Of course, most people don’t want to have a full-on PC in every room, which makes the Media Center Extender such a seemingly attractive solution. With the lack of standalone devices, many Media Center enthusiasts have turned to Xbox 360s to keep their media portable — a hot, power-hungry  solution when all you want to do is stream your media around your house. Enter Ceton’s Echo — a compact, sleek solution that blends in with your existing equipment, or can easily be tucked out of sight behind your TV or other gear.

The first thing you’ll notice about the Echo, despite its size, is that the device lacks proper setup documentation in the box. Far from being plug-and-play, the Echo requires a plug-in to be installed into Windows Media Center to function, which the company doesn’t do a very good job of telling you.
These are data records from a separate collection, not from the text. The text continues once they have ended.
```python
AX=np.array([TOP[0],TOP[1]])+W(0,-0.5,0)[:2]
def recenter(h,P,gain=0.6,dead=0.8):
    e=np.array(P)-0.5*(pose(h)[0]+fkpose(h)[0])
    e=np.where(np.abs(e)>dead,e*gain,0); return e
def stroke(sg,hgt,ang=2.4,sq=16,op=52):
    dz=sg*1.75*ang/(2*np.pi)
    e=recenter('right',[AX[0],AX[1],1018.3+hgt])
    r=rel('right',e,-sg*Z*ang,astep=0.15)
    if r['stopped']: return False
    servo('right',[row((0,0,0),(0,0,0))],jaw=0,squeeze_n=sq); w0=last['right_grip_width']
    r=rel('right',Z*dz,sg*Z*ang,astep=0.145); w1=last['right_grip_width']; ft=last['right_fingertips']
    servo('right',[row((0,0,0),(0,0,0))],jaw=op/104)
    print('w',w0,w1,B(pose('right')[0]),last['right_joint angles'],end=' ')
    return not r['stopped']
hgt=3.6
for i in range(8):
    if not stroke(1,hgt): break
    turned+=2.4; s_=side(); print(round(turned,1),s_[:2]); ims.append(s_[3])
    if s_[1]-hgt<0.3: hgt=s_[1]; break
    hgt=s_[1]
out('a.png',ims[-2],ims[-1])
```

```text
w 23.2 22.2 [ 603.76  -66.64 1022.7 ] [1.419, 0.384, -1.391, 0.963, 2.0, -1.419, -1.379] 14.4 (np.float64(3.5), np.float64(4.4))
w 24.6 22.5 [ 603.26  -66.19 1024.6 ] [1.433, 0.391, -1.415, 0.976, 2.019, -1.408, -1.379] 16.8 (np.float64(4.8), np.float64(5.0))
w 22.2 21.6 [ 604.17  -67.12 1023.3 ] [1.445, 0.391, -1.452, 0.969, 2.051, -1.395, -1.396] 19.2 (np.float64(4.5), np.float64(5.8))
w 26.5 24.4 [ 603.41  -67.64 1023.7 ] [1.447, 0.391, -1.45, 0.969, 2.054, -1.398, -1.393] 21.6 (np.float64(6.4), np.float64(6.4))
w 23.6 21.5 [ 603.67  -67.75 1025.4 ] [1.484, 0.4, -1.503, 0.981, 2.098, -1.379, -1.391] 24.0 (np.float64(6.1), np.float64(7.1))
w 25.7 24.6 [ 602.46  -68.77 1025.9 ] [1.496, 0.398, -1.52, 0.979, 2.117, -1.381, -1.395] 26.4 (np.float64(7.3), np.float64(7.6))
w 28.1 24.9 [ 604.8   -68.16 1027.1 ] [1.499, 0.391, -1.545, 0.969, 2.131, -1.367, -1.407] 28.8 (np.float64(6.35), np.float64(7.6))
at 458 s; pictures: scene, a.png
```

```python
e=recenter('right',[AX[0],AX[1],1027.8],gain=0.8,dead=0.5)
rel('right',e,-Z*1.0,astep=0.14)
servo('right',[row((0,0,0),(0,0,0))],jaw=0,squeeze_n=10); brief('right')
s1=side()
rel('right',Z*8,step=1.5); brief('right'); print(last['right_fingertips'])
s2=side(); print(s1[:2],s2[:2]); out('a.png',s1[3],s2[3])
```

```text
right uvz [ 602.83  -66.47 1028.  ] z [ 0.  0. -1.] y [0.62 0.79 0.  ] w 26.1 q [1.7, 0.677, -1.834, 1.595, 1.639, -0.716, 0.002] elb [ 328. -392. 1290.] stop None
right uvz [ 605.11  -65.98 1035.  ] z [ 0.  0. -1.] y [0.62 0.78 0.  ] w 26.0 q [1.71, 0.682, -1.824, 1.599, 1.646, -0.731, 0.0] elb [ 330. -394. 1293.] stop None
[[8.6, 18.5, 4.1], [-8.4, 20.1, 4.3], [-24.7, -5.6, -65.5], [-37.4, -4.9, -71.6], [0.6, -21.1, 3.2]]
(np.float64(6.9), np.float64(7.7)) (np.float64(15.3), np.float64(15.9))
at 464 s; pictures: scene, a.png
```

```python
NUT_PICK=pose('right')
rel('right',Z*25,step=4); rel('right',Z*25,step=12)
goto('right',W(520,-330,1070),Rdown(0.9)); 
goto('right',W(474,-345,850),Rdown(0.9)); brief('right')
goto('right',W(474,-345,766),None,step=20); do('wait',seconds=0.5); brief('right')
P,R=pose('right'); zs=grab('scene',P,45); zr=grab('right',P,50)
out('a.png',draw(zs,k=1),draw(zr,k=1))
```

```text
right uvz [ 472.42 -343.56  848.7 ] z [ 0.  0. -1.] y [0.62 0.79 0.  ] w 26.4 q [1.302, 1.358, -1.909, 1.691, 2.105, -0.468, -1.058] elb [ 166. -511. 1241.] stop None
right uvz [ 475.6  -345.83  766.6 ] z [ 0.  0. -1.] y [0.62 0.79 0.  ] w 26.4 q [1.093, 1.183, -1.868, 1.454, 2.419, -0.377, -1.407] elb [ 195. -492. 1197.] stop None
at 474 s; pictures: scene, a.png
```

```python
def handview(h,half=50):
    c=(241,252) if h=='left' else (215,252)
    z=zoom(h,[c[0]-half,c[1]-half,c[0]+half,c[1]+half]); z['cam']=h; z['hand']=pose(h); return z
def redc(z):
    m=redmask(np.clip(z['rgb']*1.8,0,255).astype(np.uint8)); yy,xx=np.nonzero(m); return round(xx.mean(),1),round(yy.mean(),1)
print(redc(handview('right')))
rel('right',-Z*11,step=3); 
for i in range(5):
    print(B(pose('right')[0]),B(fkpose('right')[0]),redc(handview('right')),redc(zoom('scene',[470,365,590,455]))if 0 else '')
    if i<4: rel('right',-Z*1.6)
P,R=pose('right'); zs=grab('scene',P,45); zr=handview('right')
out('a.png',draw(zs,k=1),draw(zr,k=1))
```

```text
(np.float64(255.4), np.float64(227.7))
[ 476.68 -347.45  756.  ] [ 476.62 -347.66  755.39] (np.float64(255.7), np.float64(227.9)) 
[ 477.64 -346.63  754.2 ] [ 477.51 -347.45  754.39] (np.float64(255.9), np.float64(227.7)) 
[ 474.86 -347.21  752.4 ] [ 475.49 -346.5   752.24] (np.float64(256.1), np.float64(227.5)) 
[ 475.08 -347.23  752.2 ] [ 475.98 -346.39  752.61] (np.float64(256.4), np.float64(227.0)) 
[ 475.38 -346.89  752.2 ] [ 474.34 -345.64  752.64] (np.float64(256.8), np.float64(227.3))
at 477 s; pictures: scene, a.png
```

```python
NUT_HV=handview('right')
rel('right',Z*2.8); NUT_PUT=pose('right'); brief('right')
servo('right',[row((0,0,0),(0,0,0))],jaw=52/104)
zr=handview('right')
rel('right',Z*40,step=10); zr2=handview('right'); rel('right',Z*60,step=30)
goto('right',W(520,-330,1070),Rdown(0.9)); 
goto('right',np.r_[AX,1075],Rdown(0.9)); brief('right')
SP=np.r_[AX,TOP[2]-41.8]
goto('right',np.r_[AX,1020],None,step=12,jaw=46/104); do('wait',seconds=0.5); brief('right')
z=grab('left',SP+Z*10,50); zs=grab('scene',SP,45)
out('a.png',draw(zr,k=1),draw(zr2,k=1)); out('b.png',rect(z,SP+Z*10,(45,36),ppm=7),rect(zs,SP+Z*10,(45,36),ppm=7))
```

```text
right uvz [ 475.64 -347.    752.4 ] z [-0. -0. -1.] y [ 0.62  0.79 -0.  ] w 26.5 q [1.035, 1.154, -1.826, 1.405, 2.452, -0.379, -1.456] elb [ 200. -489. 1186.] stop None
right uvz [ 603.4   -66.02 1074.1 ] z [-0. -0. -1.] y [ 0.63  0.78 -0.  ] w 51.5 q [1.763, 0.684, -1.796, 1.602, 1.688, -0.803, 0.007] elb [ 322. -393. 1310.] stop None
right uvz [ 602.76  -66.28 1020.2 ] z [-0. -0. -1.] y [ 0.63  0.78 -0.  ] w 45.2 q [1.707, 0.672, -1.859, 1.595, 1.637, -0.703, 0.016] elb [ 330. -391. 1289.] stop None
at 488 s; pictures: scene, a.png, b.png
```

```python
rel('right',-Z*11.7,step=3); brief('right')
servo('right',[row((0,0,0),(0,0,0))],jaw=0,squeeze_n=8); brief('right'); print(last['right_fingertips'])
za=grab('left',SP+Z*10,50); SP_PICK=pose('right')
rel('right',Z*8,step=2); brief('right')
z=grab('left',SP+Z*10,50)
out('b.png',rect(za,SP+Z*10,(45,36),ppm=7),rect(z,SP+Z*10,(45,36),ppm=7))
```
Without it, video is squished and oddly zoomed, and it’s almost impossible to use in any way. Once you install the plugin, and force 1080p output (assuming this is appropriate for your display), all of these problems iron out, and it behaves the way one would expect. Wi-Fi is not supported by the Echo, so be prepared to either have it in the same room as your router, get an Ethernet-to-wireless adapter, or invest in a powerline networking kit to get up and running.

So, yeah, needless to say, Ceton’s WMC Extender isn’t the easiest of devices to install and set up, but after a few hours of swapping out cables, switching inputs, and finally resorting to reading the support site, I was ready to actually begin using the Echo.

With the Echo — as with other Media Center Extenders — you get almost exactly the same experience you would if you had a home-theater PC attached directly to your TV, at least with actual streaming media. Of course, streaming of protected content like DVDs or Blu-ray discs doesn’t work, but all of your media and recordings that are native to the program are yours for the consuming. You can customize the interface by hiding the sections you’re not interested in — sports for example — and designate a starting row, or even push directly to live TV if you desire. Responsiveness is great for an extender: a slight, but noticeable increase increase over the Xbox 360 I was using previously. Video loads quickly, and bumping through commercials on recorded TV is about as smooth as can be expected.

Unfortunately, in many other ways, the Ceton Echo just isn’t quite ready for mass consumption. While the hardware is solid, the software seems very much still in development. Firmware updates are rolling out fast and furious to fix bugs like 1080i video incompatibilities (that’s a doozy, especially if you use WMC as a DVR), incorrect black levels (currently in beta testing), and implementing features like turning off the illuminated logo. These issues really should have been ironed out before going public with the device, though.

The included remote is serviceable, but the lack of labels on the buttons and the small size make it tough to use in the dark. Much less easy to lose, and easier to use, to boot, is Ceton’s Companion app, which not only allows you to manage your entire Windows Media network, but gives you an onboard remote control that you can flip between devices at will.

The biggest potential in the Echo lies in the upcoming ability to run Android applications on the box, which should allow access to the usual suite of streaming apps, Ultraviolet support, and custom applications to be written for the box. Once the firmware issues are ironed out, and Android support enabled, the Echo has the potential be a pretty amazing little box. As it stands, the Echo is a bit on the expensive side at $179, but is a capable, efficient Windows Media Extender, that has a lot of potential it just isn’t using yet.

Special Note: If you’re not sure about it, Ceton has a special offer to try to make up for their growing pains. They’re sure enough that they’ll be in good shape soon that they’ve instituted a 90 day full refund policy if you’re not satisfied, and a warranty extension to 2 years if you are. That gives beta testers and pre-orderers until the end of February to make final decisions.